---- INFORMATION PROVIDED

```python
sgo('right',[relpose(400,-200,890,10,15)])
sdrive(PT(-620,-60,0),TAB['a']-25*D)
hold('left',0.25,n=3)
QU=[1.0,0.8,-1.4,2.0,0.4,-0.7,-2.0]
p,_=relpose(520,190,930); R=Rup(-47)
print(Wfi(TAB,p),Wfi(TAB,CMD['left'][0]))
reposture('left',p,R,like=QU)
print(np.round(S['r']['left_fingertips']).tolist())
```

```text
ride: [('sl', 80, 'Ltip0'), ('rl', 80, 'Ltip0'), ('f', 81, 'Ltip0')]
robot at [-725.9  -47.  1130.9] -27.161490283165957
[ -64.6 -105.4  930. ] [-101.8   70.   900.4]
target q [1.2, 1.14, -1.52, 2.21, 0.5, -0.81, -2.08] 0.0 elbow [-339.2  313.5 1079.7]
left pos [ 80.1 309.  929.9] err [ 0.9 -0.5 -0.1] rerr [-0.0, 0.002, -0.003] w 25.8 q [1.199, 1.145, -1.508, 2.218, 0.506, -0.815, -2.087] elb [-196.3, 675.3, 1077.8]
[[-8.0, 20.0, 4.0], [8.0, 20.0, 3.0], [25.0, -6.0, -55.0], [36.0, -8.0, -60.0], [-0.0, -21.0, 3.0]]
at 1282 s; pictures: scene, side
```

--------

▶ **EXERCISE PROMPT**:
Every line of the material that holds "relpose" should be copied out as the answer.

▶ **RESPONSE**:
sgo('right',[relpose(400,-200,890,10,15)])
p,_=relpose(520,190,930); R=Rup(-47)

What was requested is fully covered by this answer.